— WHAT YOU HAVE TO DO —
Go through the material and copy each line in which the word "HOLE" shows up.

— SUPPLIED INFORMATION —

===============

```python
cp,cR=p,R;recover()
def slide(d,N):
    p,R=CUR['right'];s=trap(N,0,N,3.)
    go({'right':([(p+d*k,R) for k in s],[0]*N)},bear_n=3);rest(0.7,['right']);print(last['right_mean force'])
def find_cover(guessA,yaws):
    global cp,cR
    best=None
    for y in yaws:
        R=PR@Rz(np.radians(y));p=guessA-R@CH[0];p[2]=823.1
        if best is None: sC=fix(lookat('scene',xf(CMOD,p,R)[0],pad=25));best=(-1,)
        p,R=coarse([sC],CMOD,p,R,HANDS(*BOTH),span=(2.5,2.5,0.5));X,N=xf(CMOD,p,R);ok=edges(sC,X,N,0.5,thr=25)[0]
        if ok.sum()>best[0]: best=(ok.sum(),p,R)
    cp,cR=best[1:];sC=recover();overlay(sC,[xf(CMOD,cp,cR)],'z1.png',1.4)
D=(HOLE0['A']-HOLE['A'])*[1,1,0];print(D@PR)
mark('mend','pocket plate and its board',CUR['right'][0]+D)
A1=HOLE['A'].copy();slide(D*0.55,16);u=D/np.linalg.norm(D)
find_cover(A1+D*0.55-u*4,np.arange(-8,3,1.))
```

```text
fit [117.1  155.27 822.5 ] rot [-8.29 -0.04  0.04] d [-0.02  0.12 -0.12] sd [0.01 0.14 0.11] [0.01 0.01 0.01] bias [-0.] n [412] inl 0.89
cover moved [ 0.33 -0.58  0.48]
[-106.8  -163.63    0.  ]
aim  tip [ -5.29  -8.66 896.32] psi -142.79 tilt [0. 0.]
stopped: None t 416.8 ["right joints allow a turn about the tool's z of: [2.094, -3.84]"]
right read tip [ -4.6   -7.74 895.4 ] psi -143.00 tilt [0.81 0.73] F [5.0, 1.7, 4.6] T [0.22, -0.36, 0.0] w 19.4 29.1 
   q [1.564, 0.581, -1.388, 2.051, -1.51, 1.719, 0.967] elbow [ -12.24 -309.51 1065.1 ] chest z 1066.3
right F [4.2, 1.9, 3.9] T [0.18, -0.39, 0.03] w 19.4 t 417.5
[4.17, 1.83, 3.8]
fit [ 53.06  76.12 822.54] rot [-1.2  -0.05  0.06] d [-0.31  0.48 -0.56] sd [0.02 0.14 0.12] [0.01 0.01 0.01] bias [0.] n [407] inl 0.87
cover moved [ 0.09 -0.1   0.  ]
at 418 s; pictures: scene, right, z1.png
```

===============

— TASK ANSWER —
D=(HOLE0['A']-HOLE['A'])*[1,1,0];print(D@PR)
A1=HOLE['A'].copy();slide(D*0.55,16);u=D/np.linalg.norm(D)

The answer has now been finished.